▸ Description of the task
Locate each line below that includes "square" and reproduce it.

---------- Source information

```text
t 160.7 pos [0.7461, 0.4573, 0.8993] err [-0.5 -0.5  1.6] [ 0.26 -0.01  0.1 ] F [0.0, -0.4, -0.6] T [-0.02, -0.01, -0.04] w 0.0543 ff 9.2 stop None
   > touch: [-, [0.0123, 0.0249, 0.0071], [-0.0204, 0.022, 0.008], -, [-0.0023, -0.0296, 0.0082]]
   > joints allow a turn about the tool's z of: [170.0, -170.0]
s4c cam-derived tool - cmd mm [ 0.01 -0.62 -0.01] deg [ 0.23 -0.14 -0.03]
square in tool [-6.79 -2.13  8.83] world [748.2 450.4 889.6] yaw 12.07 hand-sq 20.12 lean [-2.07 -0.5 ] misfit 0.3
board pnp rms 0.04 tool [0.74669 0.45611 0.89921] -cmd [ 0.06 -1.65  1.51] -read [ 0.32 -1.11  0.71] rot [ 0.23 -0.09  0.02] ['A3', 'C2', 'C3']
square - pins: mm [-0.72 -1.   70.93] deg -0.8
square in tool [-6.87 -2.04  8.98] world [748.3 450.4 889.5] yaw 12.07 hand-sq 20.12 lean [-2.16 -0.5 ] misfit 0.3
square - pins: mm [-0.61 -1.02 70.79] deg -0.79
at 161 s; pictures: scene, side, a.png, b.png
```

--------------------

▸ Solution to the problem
square in tool [-6.79 -2.13  8.83] world [748.2 450.4 889.6] yaw 12.07 hand-sq 20.12 lean [-2.07 -0.5 ] misfit 0.3
square - pins: mm [-0.72 -1.   70.93] deg -0.8
square in tool [-6.87 -2.04  8.98] world [748.3 450.4 889.5] yaw 12.07 hand-sq 20.12 lean [-2.16 -0.5 ] misfit 0.3
square - pins: mm [-0.61 -1.02 70.79] deg -0.79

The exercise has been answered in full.